While the biosecurity focus is on Mycoplasma bovis, other unwanted diseases could be relatively easier to eradicate, Northern Southland veterinarian Andrew Cochrane reports.

These are interesting times. Mycoplasma bovis has made it to our shores and we are doing everything we can to eradicate it, the tracing programme meant to help in such instances has failed us (or we have failed it), the Ministry for Primary Industries is taking a lot of the blame for letting another disease across our borders and yet many of you are about to buy weaner calves with little knowledge of their disease status or history…

Despite popular opinion (often by those who haven’t done enough research to form such an opinion), MPI are doing a pretty good job, under very difficult circumstances, to trace and control a disease that most beef-producing countries in the world have given up on.

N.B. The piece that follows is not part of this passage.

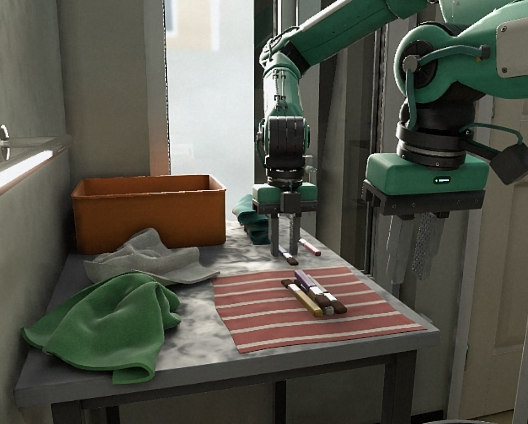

As always there will be lessons learnt and things that could have been done better, but big-picture-wise – the response has been pretty good. What surprises me is that we have other diseases here in New Zealand that would be much easier to eradicate and one which is costing the beef industry more than M bovis likely ever

would. Yet nothing is done, sure many of you have eradicated this disease from your own properties, but many more haven’t, and animals are still sold at the sale yards with no known status.

But eradication won’t happen while any scheme is
voluntary – too many farmers prefer to keep their heads in the sand unless they are hit in the pocket directly.

I’m talking about bovine viral diarrhoea (BVD) of course, but for those of you with sheep, the same could be said about Brucella ovis, which we have identified on our clients’ farms for the third year running.

With full support and buy-in from farmers/industry these diseases could both be eradicated from NZ within a couple of years. Gone, see ya later, good riddance.

But will this happen, unlikely – or at least not without government involvement.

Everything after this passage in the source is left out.